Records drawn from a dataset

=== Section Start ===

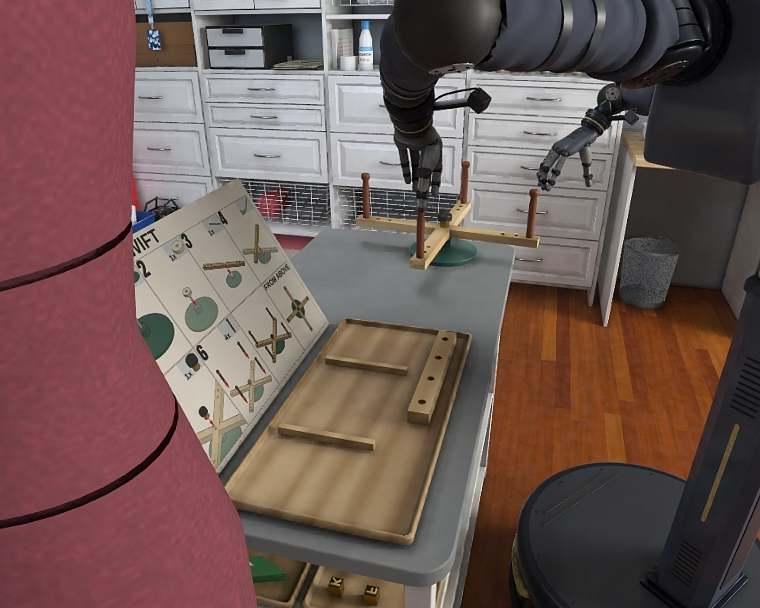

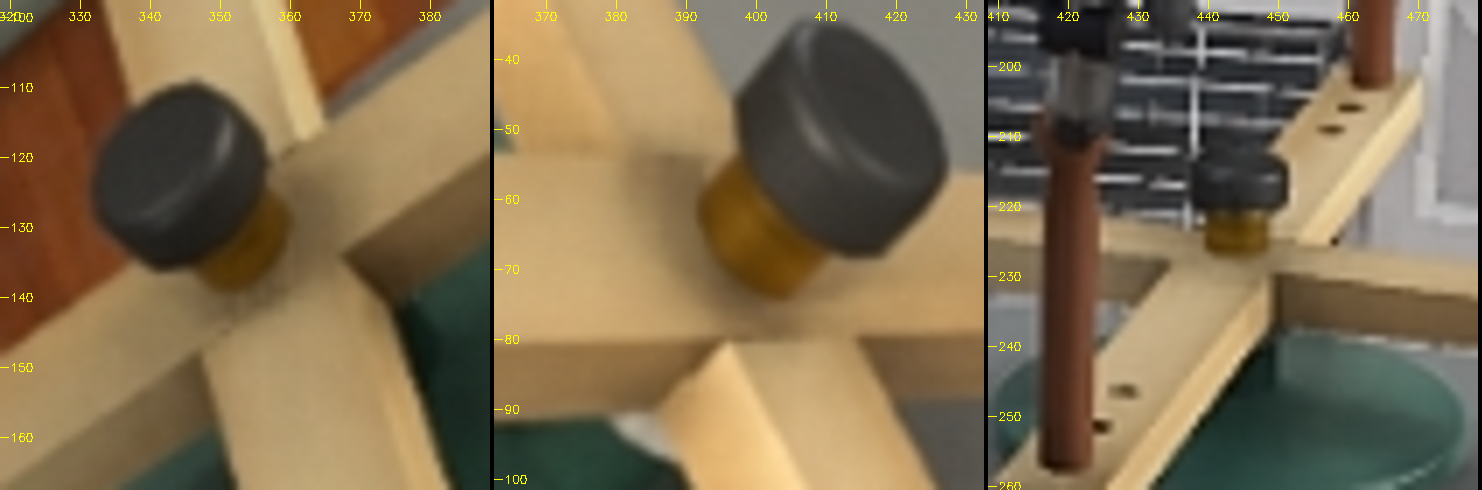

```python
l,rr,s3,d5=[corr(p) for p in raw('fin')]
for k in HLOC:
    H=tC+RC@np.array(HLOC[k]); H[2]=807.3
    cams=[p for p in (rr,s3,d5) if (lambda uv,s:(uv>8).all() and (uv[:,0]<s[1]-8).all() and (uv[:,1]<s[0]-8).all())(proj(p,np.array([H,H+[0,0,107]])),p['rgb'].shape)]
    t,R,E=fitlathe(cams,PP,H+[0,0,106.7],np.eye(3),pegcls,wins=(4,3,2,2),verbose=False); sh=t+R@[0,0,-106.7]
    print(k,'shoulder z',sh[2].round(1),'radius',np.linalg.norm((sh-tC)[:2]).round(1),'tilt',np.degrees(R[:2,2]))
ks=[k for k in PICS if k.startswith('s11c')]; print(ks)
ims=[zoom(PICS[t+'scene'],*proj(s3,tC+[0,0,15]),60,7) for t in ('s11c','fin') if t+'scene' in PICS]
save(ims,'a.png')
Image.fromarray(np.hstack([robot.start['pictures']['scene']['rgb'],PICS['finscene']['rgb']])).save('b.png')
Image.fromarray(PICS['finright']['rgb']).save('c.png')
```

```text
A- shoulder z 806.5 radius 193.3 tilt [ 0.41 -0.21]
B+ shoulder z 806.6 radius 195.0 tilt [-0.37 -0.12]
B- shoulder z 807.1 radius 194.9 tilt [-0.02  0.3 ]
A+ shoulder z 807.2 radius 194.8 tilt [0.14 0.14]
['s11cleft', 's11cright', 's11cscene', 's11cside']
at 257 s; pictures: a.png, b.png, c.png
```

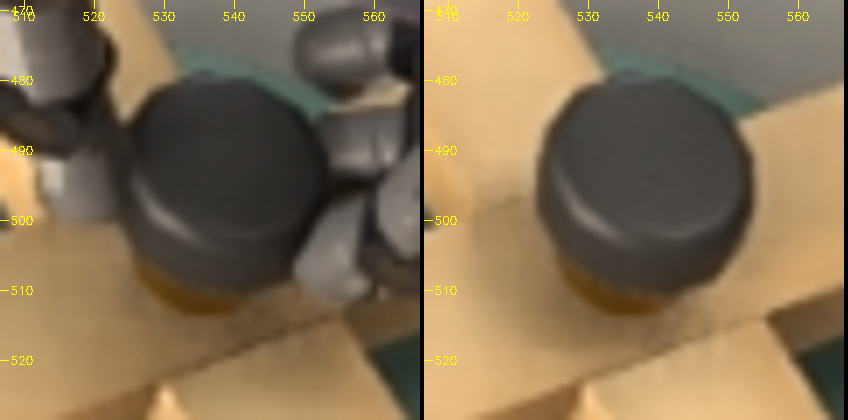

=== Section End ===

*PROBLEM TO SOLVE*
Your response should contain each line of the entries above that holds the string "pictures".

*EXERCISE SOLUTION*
Image.fromarray(np.hstack([robot.start['pictures']['scene']['rgb'],PICS['finscene']['rgb']])).save('b.png')
at 257 s; pictures: a.png, b.png, c.png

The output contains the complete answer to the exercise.